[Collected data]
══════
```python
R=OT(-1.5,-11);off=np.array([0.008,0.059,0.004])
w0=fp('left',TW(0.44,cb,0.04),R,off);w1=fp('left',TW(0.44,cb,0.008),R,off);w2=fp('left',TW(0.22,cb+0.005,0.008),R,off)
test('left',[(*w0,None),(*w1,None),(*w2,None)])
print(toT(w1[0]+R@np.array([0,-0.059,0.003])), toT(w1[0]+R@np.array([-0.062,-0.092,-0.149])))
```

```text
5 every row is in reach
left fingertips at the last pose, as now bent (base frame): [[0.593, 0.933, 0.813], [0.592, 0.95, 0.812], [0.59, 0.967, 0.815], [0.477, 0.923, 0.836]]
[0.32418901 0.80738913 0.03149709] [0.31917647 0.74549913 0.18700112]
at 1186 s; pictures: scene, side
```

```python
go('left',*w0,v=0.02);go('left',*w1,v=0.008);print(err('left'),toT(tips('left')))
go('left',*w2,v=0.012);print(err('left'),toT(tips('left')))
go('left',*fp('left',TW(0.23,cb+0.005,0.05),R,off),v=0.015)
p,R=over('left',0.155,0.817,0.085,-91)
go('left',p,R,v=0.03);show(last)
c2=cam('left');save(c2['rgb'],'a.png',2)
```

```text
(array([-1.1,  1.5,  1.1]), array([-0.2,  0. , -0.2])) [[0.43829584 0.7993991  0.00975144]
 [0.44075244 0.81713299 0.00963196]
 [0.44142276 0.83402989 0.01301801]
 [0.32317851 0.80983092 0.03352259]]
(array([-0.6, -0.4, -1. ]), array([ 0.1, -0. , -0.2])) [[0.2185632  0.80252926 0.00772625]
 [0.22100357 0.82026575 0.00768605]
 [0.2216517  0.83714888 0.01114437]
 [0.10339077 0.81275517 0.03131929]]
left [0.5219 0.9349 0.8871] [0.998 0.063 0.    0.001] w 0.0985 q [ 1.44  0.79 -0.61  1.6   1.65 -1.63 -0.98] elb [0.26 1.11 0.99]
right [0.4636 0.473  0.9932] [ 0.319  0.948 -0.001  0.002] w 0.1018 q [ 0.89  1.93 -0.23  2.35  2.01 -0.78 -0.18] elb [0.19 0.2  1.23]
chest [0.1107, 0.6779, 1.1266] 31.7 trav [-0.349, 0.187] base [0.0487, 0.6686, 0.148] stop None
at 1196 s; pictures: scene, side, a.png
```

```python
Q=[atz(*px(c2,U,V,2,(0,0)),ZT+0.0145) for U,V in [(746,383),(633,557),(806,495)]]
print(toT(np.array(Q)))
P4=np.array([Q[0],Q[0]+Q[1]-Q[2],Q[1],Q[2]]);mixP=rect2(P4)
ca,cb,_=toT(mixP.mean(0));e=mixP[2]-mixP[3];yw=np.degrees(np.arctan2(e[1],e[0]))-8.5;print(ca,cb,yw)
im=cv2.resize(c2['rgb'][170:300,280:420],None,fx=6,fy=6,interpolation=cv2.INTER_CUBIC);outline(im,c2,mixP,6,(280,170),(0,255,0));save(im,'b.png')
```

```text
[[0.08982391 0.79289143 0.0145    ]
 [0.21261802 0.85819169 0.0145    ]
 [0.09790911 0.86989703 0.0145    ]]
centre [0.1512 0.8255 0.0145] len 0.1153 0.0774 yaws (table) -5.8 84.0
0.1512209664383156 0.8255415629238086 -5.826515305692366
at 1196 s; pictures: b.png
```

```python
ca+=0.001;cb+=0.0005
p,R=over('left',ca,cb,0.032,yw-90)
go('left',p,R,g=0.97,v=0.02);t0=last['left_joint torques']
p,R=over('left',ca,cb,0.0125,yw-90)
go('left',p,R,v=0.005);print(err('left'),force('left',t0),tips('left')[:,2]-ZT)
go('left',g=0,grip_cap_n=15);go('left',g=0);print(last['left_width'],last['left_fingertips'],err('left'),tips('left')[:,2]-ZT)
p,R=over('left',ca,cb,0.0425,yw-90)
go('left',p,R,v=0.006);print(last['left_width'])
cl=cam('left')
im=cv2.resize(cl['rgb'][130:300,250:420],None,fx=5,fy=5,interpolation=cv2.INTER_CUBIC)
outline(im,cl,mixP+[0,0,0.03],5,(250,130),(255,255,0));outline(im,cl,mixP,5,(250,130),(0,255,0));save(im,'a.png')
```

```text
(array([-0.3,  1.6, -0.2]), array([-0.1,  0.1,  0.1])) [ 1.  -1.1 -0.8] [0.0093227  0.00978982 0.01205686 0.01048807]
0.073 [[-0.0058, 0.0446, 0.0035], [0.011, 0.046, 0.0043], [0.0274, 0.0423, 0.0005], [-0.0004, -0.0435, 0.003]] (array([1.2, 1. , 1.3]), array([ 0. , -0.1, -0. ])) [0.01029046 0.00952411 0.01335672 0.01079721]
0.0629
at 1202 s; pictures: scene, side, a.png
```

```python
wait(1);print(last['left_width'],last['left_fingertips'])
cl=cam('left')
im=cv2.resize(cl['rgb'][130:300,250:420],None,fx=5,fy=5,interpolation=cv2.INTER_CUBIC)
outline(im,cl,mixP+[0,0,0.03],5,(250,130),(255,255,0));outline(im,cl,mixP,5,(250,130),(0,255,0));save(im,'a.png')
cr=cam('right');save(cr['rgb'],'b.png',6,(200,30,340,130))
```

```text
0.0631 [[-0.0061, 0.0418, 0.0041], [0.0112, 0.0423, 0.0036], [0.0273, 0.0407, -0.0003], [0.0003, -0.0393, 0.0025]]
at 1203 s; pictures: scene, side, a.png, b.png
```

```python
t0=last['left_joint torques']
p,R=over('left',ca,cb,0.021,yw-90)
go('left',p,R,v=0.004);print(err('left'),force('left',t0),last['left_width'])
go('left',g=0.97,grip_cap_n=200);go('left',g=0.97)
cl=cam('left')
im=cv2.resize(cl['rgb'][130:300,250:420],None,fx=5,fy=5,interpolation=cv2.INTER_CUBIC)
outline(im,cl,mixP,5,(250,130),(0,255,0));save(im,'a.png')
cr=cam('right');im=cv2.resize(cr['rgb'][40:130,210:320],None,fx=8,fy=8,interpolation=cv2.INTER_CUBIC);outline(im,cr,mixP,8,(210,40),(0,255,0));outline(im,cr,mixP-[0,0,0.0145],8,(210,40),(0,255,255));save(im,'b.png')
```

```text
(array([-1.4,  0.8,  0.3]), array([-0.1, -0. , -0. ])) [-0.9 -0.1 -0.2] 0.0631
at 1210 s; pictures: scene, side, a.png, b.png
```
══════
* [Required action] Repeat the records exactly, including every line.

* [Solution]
```python
R=OT(-1.5,-11);off=np.array([0.008,0.059,0.004])
w0=fp('left',TW(0.44,cb,0.04),R,off);w1=fp('left',TW(0.44,cb,0.008),R,off);w2=fp('left',TW(0.22,cb+0.005,0.008),R,off)
test('left',[(*w0,None),(*w1,None),(*w2,None)])
print(toT(w1[0]+R@np.array([0,-0.059,0.003])), toT(w1[0]+R@np.array([-0.062,-0.092,-0.149])))
```

```text
5 every row is in reach
left fingertips at the last pose, as now bent (base frame): [[0.593, 0.933, 0.813], [0.592, 0.95, 0.812], [0.59, 0.967, 0.815], [0.477, 0.923, 0.836]]
[0.32418901 0.80738913 0.03149709] [0.31917647 0.74549913 0.18700112]
at 1186 s; pictures: scene, side
```

```python
go('left',*w0,v=0.02);go('left',*w1,v=0.008);print(err('left'),toT(tips('left')))
go('left',*w2,v=0.012);print(err('left'),toT(tips('left')))
go('left',*fp('left',TW(0.23,cb+0.005,0.05),R,off),v=0.015)
p,R=over('left',0.155,0.817,0.085,-91)
go('left',p,R,v=0.03);show(last)
c2=cam('left');save(c2['rgb'],'a.png',2)
```

```text
(array([-1.1,  1.5,  1.1]), array([-0.2,  0. , -0.2])) [[0.43829584 0.7993991  0.00975144]
 [0.44075244 0.81713299 0.00963196]
 [0.44142276 0.83402989 0.01301801]
 [0.32317851 0.80983092 0.03352259]]
(array([-0.6, -0.4, -1. ]), array([ 0.1, -0. , -0.2])) [[0.2185632  0.80252926 0.00772625]
 [0.22100357 0.82026575 0.00768605]
 [0.2216517  0.83714888 0.01114437]
 [0.10339077 0.81275517 0.03131929]]
left [0.5219 0.9349 0.8871] [0.998 0.063 0.    0.001] w 0.0985 q [ 1.44  0.79 -0.61  1.6   1.65 -1.63 -0.98] elb [0.26 1.11 0.99]
right [0.4636 0.473  0.9932] [ 0.319  0.948 -0.001  0.002] w 0.1018 q [ 0.89  1.93 -0.23  2.35  2.01 -0.78 -0.18] elb [0.19 0.2  1.23]
chest [0.1107, 0.6779, 1.1266] 31.7 trav [-0.349, 0.187] base [0.0487, 0.6686, 0.148] stop None
at 1196 s; pictures: scene, side, a.png
```

```python
Q=[atz(*px(c2,U,V,2,(0,0)),ZT+0.0145) for U,V in [(746,383),(633,557),(806,495)]]
print(toT(np.array(Q)))
P4=np.array([Q[0],Q[0]+Q[1]-Q[2],Q[1],Q[2]]);mixP=rect2(P4)
ca,cb,_=toT(mixP.mean(0));e=mixP[2]-mixP[3];yw=np.degrees(np.arctan2(e[1],e[0]))-8.5;print(ca,cb,yw)
im=cv2.resize(c2['rgb'][170:300,280:420],None,fx=6,fy=6,interpolation=cv2.INTER_CUBIC);outline(im,c2,mixP,6,(280,170),(0,255,0));save(im,'b.png')
```

```text
[[0.08982391 0.79289143 0.0145    ]
 [0.21261802 0.85819169 0.0145    ]
 [0.09790911 0.86989703 0.0145    ]]
centre [0.1512 0.8255 0.0145] len 0.1153 0.0774 yaws (table) -5.8 84.0
0.1512209664383156 0.8255415629238086 -5.826515305692366
at 1196 s; pictures: b.png
```

```python
ca+=0.001;cb+=0.0005
p,R=over('left',ca,cb,0.032,yw-90)
go('left',p,R,g=0.97,v=0.02);t0=last['left_joint torques']
p,R=over('left',ca,cb,0.0125,yw-90)
go('left',p,R,v=0.005);print(err('left'),force('left',t0),tips('left')[:,2]-ZT)
go('left',g=0,grip_cap_n=15);go('left',g=0);print(last['left_width'],last['left_fingertips'],err('left'),tips('left')[:,2]-ZT)
p,R=over('left',ca,cb,0.0425,yw-90)
go('left',p,R,v=0.006);print(last['left_width'])
cl=cam('left')
im=cv2.resize(cl['rgb'][130:300,250:420],None,fx=5,fy=5,interpolation=cv2.INTER_CUBIC)
outline(im,cl,mixP+[0,0,0.03],5,(250,130),(255,255,0));outline(im,cl,mixP,5,(250,130),(0,255,0));save(im,'a.png')
```

```text
(array([-0.3,  1.6, -0.2]), array([-0.1,  0.1,  0.1])) [ 1.  -1.1 -0.8] [0.0093227  0.00978982 0.01205686 0.01048807]
0.073 [[-0.0058, 0.0446, 0.0035], [0.011, 0.046, 0.0043], [0.0274, 0.0423, 0.0005], [-0.0004, -0.0435, 0.003]] (array([1.2, 1. , 1.3]), array([ 0. , -0.1, -0. ])) [0.01029046 0.00952411 0.01335672 0.01079721]
0.0629
at 1202 s; pictures: scene, side, a.png
```

```python
wait(1);print(last['left_width'],last['left_fingertips'])
cl=cam('left')
im=cv2.resize(cl['rgb'][130:300,250:420],None,fx=5,fy=5,interpolation=cv2.INTER_CUBIC)
outline(im,cl,mixP+[0,0,0.03],5,(250,130),(255,255,0));outline(im,cl,mixP,5,(250,130),(0,255,0));save(im,'a.png')
cr=cam('right');save(cr['rgb'],'b.png',6,(200,30,340,130))
```

```text
0.0631 [[-0.0061, 0.0418, 0.0041], [0.0112, 0.0423, 0.0036], [0.0273, 0.0407, -0.0003], [0.0003, -0.0393, 0.0025]]
at 1203 s; pictures: scene, side, a.png, b.png
```

```python
t0=last['left_joint torques']
p,R=over('left',ca,cb,0.021,yw-90)
go('left',p,R,v=0.004);print(err('left'),force('left',t0),last['left_width'])
go('left',g=0.97,grip_cap_n=200);go('left',g=0.97)
cl=cam('left')
im=cv2.resize(cl['rgb'][130:300,250:420],None,fx=5,fy=5,interpolation=cv2.INTER_CUBIC)
outline(im,cl,mixP,5,(250,130),(0,255,0));save(im,'a.png')
cr=cam('right');im=cv2.resize(cr['rgb'][40:130,210:320],None,fx=8,fy=8,interpolation=cv2.INTER_CUBIC);outline(im,cr,mixP,8,(210,40),(0,255,0));outline(im,cr,mixP-[0,0,0.0145],8,(210,40),(0,255,255));save(im,'b.png')
```

```text
(array([-1.4,  0.8,  0.3]), array([-0.1, -0. , -0. ])) [-0.9 -0.1 -0.2] 0.0631
at 1210 s; pictures: scene, side, a.png, b.png
```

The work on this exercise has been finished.